Grokking the Paul White Parallel Deadlock Demo

I like the word grok. I like it because people who remember its heyday (decades and decades ago) give me weird looks when I use it. I like it because it helps me find other Heinlein fans. Moreover, I like it because its assigned definition resonates with me. I don’t want to merely learn something; I crave a deeper understanding that internalizes lessons and shapes my intuition into expertise, perhaps even mastery. And that is grokking.

Parallel deadlocks are something I first learned about years ago, ehhh, let me change that to “kinda learned.” These suckers are weird. I wasn’t comfortable with them, but after diving into the under-the-hood mechanics of serial execution plans, I was finally ready to revisit how the strange parallel stuff actually works.

Now, the SQL Sensei of parallelism is Paul White, and you should read him if you want to learn X, for X in (parallelism, optimization, RCSI locking, and sundry related topics). Particularly, he has an MCVE of a parallel deadlock at 53:57 of this video. I watched that demo a while ago, but it wasn’t until recently that I grokked it. And that’s what I want to write about.

There are several pieces that have to come together to produce a parallel deadlock. Simplified, a deadlock is when two processes have a dependency on each other, each one saying “I’ll move after you do.”

The central problem is that it’s not obvious how to introduce inter-thread dependencies with parallelism. Paul’s demo relies on two key operators with dependencies. The first is Round Robin Distribute Streams, animated below (and with a prior blog post here).

Round Robin distributes rows in turn, so if one thread isn’t accepting any data, it’s possible to force all the others to wait.

The second key operator is Gather Streams, specifically order-preserving Gather Streams. Regular Gather Streams can pass along rows in any order, as below.

Ordered Gather Streams, by nature of its ordering, needs to grab the next value. And when one of the inputs is empty, there’s no way to know what should be “next,” and it is forced to wait.

We finally have enough to create an inter-thread dependency. We just need to gum up a plan with Round Robin and Ordered Gathered Streams where each is waiting on the other to proceed. Simplified, we want something like below.

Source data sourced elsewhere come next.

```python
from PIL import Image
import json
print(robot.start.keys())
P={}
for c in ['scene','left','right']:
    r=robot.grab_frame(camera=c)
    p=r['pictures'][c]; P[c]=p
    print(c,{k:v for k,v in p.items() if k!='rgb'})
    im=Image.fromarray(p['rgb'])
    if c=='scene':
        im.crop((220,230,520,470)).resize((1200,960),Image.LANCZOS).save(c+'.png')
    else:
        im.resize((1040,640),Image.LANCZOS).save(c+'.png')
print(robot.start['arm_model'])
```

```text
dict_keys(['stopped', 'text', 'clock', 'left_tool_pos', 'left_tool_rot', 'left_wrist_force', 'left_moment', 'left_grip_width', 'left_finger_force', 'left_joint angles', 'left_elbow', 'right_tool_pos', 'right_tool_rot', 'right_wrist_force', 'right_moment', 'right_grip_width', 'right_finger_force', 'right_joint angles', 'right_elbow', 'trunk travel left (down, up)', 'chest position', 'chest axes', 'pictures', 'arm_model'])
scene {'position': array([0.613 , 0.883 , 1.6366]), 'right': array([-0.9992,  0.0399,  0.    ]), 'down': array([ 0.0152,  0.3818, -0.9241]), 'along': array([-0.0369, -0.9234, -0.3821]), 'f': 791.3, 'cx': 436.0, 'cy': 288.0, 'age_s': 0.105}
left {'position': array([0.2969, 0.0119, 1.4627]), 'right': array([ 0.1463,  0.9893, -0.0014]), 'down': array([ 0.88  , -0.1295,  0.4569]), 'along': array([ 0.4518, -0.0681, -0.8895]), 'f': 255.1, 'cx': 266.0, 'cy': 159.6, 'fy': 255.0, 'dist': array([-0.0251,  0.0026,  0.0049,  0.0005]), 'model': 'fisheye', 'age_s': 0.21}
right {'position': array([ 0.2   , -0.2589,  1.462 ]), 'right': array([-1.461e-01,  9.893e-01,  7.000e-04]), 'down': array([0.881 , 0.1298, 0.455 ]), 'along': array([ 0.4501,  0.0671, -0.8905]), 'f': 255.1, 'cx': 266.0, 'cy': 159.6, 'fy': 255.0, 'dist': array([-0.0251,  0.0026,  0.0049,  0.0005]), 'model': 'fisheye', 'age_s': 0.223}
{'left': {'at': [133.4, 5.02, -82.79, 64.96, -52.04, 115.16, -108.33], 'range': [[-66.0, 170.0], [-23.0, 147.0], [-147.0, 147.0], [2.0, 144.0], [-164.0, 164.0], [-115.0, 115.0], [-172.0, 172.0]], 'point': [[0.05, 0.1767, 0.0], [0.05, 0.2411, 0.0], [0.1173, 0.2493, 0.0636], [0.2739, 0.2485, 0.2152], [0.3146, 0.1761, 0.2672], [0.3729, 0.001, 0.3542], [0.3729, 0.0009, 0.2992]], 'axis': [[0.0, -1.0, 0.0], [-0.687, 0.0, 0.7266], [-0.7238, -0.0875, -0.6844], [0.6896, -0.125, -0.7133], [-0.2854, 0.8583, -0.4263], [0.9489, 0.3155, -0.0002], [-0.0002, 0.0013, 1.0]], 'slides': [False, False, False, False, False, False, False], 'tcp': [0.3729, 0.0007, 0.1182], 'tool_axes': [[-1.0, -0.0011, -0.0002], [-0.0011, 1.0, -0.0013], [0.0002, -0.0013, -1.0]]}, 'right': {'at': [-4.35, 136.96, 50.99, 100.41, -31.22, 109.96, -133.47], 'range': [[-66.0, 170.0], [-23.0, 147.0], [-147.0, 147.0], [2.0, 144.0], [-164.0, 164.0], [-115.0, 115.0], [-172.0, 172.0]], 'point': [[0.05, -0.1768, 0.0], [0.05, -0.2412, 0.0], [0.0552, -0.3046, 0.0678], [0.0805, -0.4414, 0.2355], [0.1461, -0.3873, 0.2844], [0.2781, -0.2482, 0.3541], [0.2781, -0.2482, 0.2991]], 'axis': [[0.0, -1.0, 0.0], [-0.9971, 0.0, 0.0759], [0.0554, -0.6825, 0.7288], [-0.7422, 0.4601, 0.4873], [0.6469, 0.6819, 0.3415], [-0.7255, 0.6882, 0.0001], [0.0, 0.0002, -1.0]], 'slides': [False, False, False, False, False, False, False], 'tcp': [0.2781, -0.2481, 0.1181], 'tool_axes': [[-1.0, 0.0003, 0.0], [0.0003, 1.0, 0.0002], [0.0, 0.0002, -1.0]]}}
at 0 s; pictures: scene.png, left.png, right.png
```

But SQL Server doesn’t choose parallelism without reason – there has to be some work it can distribute, even when using secret-sauce trace flag 8649. In this case, a Filter operator will suffice. Moreover, we can use it to filter out any rows on one of the threads, forcing the Gather Streams into a waiting state. We now have a list of requirements:

  1. Round Robin
  2. Ordered Gather Streams
  3. Filter that removes all rows on one thread

Getting #1, the Round Robin, takes a little effort. In this case, a backwards scan is the preferred technique, especially since the ordering is useful for getting #2, the Ordered Gather Streams. But that’s not the only piece to be aware of with Gather Streams. That operator has buffers to hold multiple rows, which helps prevent deadlocks. Getting Gather Streams stuck requires filling up those buffers, using rows of sufficient size or quantity.

Finally, the filtering for #3 looks easy enough with the modulus (%) operator, but there’s another gotcha: SQL Server likes to push predicates into the Scan, bypassing the use of a Filter operator at all. Thankfully, as your developers can attest, this performance optimization is easy to defeat. Just use MAX-length columns, which can’t be pushed down.

So here we are, after assembling all the pieces. This is Paul’s demo code:

SELECT MaxN = MAX(num.n)
FROM dbo.Numbers AS num
WHERE num.n < 30000
AND CONVERT(integer,CONVERT(varchar(max),num.n)) % 2 = 0
OPTION(
MAXDOP 2,
QUERYTRACEON 8649
)

Ordering comes from the MAX. The backwards scan is encouraged by < 30000. The double convert prevents predicate pushdown, and parallelism is from 8649.

Visualized, the deadlock might look like this:

After which the deadlock detector will eventually discover the problem, resolving it by writing rows to tempdb in a process I don’t understand yet. Backblog++

Knowing all the ingredients to this parallel deadlock can definitely help figuring out and fixing actual production parallel deadlocks, but if I’m honest, the genuine reason I studied this stuff is because I’m a nerd and I think it’s really stinkin’ cool. Whatever your reasons, I hope this was helpful to your own understanding. Happy grokking!